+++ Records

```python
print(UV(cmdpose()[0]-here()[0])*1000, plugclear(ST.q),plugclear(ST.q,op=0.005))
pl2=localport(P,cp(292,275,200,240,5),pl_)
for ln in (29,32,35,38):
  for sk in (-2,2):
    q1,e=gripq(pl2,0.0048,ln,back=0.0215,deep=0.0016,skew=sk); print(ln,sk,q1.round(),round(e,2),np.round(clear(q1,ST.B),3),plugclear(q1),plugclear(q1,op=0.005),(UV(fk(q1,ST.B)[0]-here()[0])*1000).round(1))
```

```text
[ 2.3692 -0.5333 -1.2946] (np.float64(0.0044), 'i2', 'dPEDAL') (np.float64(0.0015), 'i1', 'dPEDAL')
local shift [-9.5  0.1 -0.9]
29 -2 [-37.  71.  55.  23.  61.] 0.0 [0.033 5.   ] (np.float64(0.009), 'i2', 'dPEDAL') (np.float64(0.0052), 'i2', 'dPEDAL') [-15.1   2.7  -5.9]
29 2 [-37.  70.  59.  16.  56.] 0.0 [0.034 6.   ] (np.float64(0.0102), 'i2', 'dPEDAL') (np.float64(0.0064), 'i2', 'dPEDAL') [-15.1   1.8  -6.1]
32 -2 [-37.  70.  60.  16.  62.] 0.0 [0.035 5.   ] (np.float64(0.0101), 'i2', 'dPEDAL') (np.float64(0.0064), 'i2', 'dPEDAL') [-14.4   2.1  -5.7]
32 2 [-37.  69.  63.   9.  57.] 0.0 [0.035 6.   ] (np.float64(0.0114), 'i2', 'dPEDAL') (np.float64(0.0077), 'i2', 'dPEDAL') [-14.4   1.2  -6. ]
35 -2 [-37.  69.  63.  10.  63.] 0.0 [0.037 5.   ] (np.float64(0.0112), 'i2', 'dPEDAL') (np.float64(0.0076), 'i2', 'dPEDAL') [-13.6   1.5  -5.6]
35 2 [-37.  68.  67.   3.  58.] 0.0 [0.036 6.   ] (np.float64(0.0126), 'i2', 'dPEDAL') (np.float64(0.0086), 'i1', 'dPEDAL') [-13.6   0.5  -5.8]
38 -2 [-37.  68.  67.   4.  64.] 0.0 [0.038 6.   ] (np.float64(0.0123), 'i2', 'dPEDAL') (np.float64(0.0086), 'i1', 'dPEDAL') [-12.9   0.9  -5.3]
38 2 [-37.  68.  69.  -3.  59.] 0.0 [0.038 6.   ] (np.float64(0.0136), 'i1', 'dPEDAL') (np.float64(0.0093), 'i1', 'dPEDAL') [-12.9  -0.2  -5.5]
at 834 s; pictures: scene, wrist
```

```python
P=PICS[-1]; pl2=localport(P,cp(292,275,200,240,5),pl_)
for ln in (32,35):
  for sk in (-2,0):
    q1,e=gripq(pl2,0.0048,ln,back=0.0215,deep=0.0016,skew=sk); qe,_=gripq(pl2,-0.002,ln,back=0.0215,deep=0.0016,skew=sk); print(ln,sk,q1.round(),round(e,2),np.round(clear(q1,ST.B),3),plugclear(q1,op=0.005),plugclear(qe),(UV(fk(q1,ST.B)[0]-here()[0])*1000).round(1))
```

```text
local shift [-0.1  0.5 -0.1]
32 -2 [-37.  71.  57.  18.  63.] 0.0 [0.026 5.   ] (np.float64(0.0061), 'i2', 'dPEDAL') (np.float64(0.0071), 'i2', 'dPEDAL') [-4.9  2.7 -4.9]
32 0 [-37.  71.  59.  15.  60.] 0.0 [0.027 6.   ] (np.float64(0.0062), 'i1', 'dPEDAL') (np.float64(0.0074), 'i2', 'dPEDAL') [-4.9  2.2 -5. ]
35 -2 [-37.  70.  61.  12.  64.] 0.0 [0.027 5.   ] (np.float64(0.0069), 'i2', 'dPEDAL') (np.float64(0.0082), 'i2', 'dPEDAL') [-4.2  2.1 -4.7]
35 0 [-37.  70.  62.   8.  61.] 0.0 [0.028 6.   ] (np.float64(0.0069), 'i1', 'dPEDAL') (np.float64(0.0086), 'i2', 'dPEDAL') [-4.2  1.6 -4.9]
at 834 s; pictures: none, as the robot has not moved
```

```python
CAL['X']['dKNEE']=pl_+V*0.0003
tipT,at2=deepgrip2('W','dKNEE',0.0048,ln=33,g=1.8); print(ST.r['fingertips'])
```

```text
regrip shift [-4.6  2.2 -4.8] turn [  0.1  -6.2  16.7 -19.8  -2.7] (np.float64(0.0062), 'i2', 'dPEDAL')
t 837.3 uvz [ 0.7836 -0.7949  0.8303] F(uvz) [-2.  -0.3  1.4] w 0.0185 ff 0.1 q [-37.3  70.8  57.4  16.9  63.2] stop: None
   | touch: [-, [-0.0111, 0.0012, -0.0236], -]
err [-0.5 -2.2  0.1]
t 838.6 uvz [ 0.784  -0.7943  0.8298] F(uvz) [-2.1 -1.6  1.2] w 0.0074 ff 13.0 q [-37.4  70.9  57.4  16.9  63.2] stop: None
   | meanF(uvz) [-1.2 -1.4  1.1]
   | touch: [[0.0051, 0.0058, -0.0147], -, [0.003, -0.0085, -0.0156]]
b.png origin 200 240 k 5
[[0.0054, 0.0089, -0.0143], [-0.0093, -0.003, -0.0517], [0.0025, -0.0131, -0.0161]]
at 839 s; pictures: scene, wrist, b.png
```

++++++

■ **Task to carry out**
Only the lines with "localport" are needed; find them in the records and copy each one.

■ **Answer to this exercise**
pl2=localport(P,cp(292,275,200,240,5),pl_)
P=PICS[-1]; pl2=localport(P,cp(292,275,200,240,5),pl_)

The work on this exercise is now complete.